A: The most common shared perception is the lack of money or the scarcity of it and therefore, the mindset that ensues. When we live in lack, we can only see the world from a small lens, so everything seems insufficient. There is a lot of talk about what you can’t do or can’t have. I am working to change this perception because once that happens, your world expands and you can go on to live a healthier and happier life full of abundance.

Q: Why did you open Lotus Wellness Center, and what is your long-term goal for the center?  
A: I opened Lotus Wellness Center to provide a safe place for people who need healing and wanted to further their spiritual and emotional growth. After we complete high school/college, there are little resources or community available to people to bond, connect, or continue life learning. Lotus was and is meant to address that concern. My long-term goal is to expand and have a Lotus Wellness Center in every town and state so that everyone has a place to go when they need it.

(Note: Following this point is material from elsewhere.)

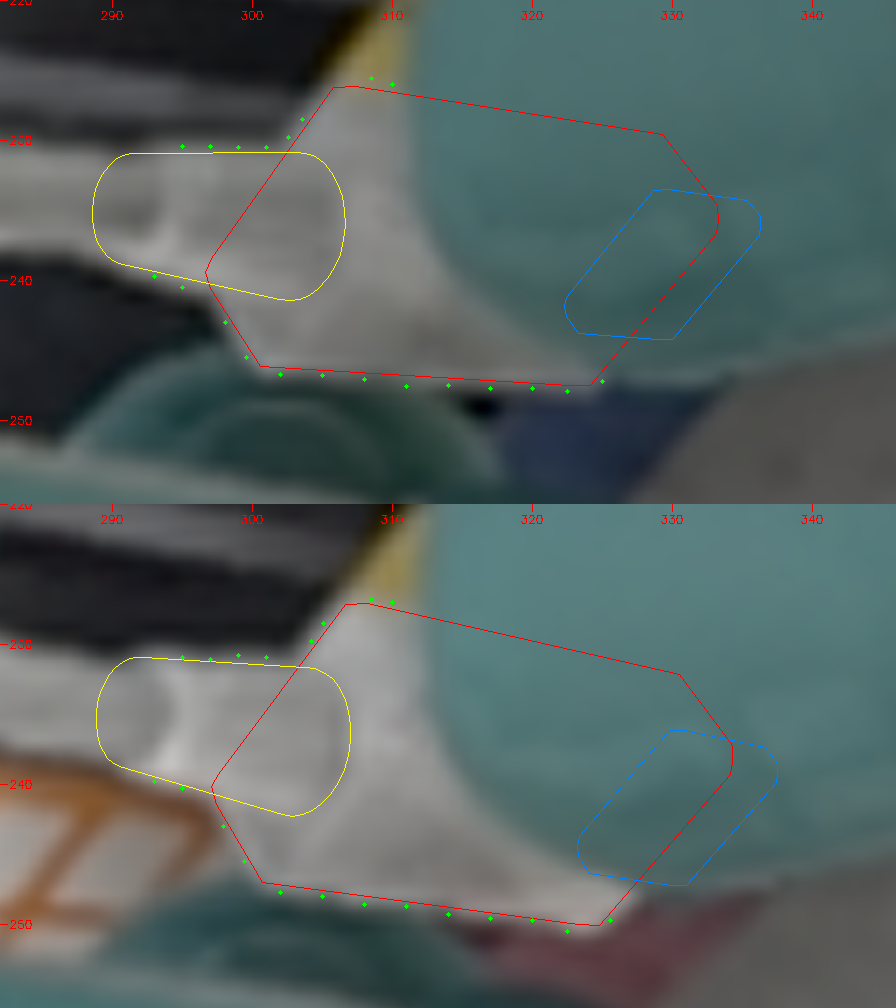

Q: You have an impressive list of certifications, having earned more than 40! Is there any certification you want to achieve that you have not already?
A: Thank you! I am a student at heart, and most of my certifications were for my benefit, not necessarily to share professionally. Currently, I am working on becoming a certified medium as my shift in my work has turned to spirituality and spiritual communication. I am in a program that is a lengthy testing process and consists of 30 lessons. It has been an interesting road; the healing that comes from this type of work is indescribable.

Q: What is your favorite area of certification? 
A: My favorite area of certification is Access Consciousness. I currently offer two techniques under this modality. They are very effective in changing people’s mindsets and lives.

Q: What is your most valued tool in your “toolbox”? 
A: Access Bars because it changes your belief systems and limiting thoughts without you having to do anything! It’s automatic, it’s quick, and it’s noticeable! [NOTE: Access Bars are 32 bars of energy that run through and around your head that connect to different aspects of your life. Examples: creativity, control, communication, healing, kindness/gratitude/peace, etc.]

Q: Is there anything else you would like to share with my readers?
A: Yes! I am also the proud co-owner of spiritual retreats with my partner Rob Pritchard. We have a spiritual retreat coming up in October that I hope your readers can join us for called The Awakened Life Retreat. We also have an annual New Year, New You workshop in January! I love retreat work because it brings a deeper dive into healing and reflection that regular appointments cannot.

Uma’s Background: owner of Lotus Wellness Center, spiritual teacher, psychic and spiritual medium, master energy healer, consciousness speaker, and author of The Awakened Life (available through Amazon). Uma’s designation of master healer comes from her experience training for over 10 years consistently in metaphysics education and earning 40 certifications (and counting)! Also, she has personally worked on over 10,000 clients.